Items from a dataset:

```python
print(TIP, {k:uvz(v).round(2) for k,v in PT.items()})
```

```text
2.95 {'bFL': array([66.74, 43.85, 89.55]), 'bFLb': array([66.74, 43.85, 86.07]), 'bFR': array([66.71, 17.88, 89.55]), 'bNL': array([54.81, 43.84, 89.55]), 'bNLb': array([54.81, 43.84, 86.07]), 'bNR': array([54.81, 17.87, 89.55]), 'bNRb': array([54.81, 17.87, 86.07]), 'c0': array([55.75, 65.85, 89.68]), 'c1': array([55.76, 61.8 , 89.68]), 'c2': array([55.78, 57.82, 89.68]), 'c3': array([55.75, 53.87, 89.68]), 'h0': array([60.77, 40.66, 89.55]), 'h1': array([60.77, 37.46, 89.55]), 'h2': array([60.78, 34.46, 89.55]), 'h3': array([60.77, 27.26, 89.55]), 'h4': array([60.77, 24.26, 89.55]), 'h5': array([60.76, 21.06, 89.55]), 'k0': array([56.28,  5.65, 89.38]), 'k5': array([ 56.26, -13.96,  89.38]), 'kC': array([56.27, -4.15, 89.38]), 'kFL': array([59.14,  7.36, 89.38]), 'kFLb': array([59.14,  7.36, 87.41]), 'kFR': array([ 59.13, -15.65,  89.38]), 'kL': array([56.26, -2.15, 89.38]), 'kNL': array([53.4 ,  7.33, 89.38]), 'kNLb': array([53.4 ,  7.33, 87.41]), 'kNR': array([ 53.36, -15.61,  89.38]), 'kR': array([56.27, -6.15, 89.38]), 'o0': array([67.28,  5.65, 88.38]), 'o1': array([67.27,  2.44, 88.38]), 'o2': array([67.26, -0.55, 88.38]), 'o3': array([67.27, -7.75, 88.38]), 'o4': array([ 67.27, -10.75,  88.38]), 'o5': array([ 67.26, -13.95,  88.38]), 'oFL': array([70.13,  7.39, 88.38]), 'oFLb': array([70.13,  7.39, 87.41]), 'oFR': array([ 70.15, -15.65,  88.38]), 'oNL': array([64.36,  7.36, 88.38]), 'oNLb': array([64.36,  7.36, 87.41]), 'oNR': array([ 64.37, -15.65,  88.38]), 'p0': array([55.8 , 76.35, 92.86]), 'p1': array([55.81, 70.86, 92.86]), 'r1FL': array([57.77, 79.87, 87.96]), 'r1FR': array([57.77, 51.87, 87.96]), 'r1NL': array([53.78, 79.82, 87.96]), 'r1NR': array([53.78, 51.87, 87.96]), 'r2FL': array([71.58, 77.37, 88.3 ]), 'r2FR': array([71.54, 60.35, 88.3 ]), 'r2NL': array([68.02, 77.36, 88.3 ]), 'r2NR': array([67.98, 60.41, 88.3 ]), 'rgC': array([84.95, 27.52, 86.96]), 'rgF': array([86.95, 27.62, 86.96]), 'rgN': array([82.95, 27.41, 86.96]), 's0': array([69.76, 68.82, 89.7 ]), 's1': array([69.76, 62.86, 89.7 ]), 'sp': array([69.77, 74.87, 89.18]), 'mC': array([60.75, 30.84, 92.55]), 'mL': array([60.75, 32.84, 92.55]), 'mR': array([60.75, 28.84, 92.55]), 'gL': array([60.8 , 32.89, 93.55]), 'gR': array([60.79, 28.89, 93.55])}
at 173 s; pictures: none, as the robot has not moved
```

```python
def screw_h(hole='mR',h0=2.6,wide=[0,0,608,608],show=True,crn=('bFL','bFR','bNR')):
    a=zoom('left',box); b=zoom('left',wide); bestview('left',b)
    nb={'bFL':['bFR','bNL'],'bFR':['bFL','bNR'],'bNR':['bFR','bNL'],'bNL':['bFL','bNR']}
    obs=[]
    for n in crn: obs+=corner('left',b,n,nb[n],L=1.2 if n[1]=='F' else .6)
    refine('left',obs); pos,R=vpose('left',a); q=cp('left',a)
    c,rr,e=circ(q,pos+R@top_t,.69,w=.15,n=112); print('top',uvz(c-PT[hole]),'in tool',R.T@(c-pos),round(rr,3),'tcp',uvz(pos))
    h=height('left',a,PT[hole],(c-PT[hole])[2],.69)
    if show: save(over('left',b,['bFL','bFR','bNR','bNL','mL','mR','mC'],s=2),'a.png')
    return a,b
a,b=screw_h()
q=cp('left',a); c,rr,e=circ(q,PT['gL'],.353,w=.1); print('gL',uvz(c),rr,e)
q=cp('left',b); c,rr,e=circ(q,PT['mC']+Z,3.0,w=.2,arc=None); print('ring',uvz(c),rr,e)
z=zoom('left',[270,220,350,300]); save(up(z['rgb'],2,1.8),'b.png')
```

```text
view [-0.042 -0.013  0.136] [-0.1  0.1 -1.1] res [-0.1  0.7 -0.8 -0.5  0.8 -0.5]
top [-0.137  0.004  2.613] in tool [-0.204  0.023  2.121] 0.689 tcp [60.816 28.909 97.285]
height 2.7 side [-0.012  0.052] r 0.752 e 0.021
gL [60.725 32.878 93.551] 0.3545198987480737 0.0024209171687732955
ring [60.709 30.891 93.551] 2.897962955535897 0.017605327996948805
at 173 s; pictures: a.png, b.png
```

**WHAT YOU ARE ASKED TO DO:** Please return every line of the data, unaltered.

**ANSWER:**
```python
print(TIP, {k:uvz(v).round(2) for k,v in PT.items()})
```

```text
2.95 {'bFL': array([66.74, 43.85, 89.55]), 'bFLb': array([66.74, 43.85, 86.07]), 'bFR': array([66.71, 17.88, 89.55]), 'bNL': array([54.81, 43.84, 89.55]), 'bNLb': array([54.81, 43.84, 86.07]), 'bNR': array([54.81, 17.87, 89.55]), 'bNRb': array([54.81, 17.87, 86.07]), 'c0': array([55.75, 65.85, 89.68]), 'c1': array([55.76, 61.8 , 89.68]), 'c2': array([55.78, 57.82, 89.68]), 'c3': array([55.75, 53.87, 89.68]), 'h0': array([60.77, 40.66, 89.55]), 'h1': array([60.77, 37.46, 89.55]), 'h2': array([60.78, 34.46, 89.55]), 'h3': array([60.77, 27.26, 89.55]), 'h4': array([60.77, 24.26, 89.55]), 'h5': array([60.76, 21.06, 89.55]), 'k0': array([56.28,  5.65, 89.38]), 'k5': array([ 56.26, -13.96,  89.38]), 'kC': array([56.27, -4.15, 89.38]), 'kFL': array([59.14,  7.36, 89.38]), 'kFLb': array([59.14,  7.36, 87.41]), 'kFR': array([ 59.13, -15.65,  89.38]), 'kL': array([56.26, -2.15, 89.38]), 'kNL': array([53.4 ,  7.33, 89.38]), 'kNLb': array([53.4 ,  7.33, 87.41]), 'kNR': array([ 53.36, -15.61,  89.38]), 'kR': array([56.27, -6.15, 89.38]), 'o0': array([67.28,  5.65, 88.38]), 'o1': array([67.27,  2.44, 88.38]), 'o2': array([67.26, -0.55, 88.38]), 'o3': array([67.27, -7.75, 88.38]), 'o4': array([ 67.27, -10.75,  88.38]), 'o5': array([ 67.26, -13.95,  88.38]), 'oFL': array([70.13,  7.39, 88.38]), 'oFLb': array([70.13,  7.39, 87.41]), 'oFR': array([ 70.15, -15.65,  88.38]), 'oNL': array([64.36,  7.36, 88.38]), 'oNLb': array([64.36,  7.36, 87.41]), 'oNR': array([ 64.37, -15.65,  88.38]), 'p0': array([55.8 , 76.35, 92.86]), 'p1': array([55.81, 70.86, 92.86]), 'r1FL': array([57.77, 79.87, 87.96]), 'r1FR': array([57.77, 51.87, 87.96]), 'r1NL': array([53.78, 79.82, 87.96]), 'r1NR': array([53.78, 51.87, 87.96]), 'r2FL': array([71.58, 77.37, 88.3 ]), 'r2FR': array([71.54, 60.35, 88.3 ]), 'r2NL': array([68.02, 77.36, 88.3 ]), 'r2NR': array([67.98, 60.41, 88.3 ]), 'rgC': array([84.95, 27.52, 86.96]), 'rgF': array([86.95, 27.62, 86.96]), 'rgN': array([82.95, 27.41, 86.96]), 's0': array([69.76, 68.82, 89.7 ]), 's1': array([69.76, 62.86, 89.7 ]), 'sp': array([69.77, 74.87, 89.18]), 'mC': array([60.75, 30.84, 92.55]), 'mL': array([60.75, 32.84, 92.55]), 'mR': array([60.75, 28.84, 92.55]), 'gL': array([60.8 , 32.89, 93.55]), 'gR': array([60.79, 28.89, 93.55])}
at 173 s; pictures: none, as the robot has not moved
```

```python
def screw_h(hole='mR',h0=2.6,wide=[0,0,608,608],show=True,crn=('bFL','bFR','bNR')):
    a=zoom('left',box); b=zoom('left',wide); bestview('left',b)
    nb={'bFL':['bFR','bNL'],'bFR':['bFL','bNR'],'bNR':['bFR','bNL'],'bNL':['bFL','bNR']}
    obs=[]
    for n in crn: obs+=corner('left',b,n,nb[n],L=1.2 if n[1]=='F' else .6)
    refine('left',obs); pos,R=vpose('left',a); q=cp('left',a)
    c,rr,e=circ(q,pos+R@top_t,.69,w=.15,n=112); print('top',uvz(c-PT[hole]),'in tool',R.T@(c-pos),round(rr,3),'tcp',uvz(pos))
    h=height('left',a,PT[hole],(c-PT[hole])[2],.69)
    if show: save(over('left',b,['bFL','bFR','bNR','bNL','mL','mR','mC'],s=2),'a.png')
    return a,b
a,b=screw_h()
q=cp('left',a); c,rr,e=circ(q,PT['gL'],.353,w=.1); print('gL',uvz(c),rr,e)
q=cp('left',b); c,rr,e=circ(q,PT['mC']+Z,3.0,w=.2,arc=None); print('ring',uvz(c),rr,e)
z=zoom('left',[270,220,350,300]); save(up(z['rgb'],2,1.8),'b.png')
```

```text
view [-0.042 -0.013  0.136] [-0.1  0.1 -1.1] res [-0.1  0.7 -0.8 -0.5  0.8 -0.5]
top [-0.137  0.004  2.613] in tool [-0.204  0.023  2.121] 0.689 tcp [60.816 28.909 97.285]
height 2.7 side [-0.012  0.052] r 0.752 e 0.021
gL [60.725 32.878 93.551] 0.3545198987480737 0.0024209171687732955
ring [60.709 30.891 93.551] 2.897962955535897 0.017605327996948805
at 173 s; pictures: a.png, b.png
```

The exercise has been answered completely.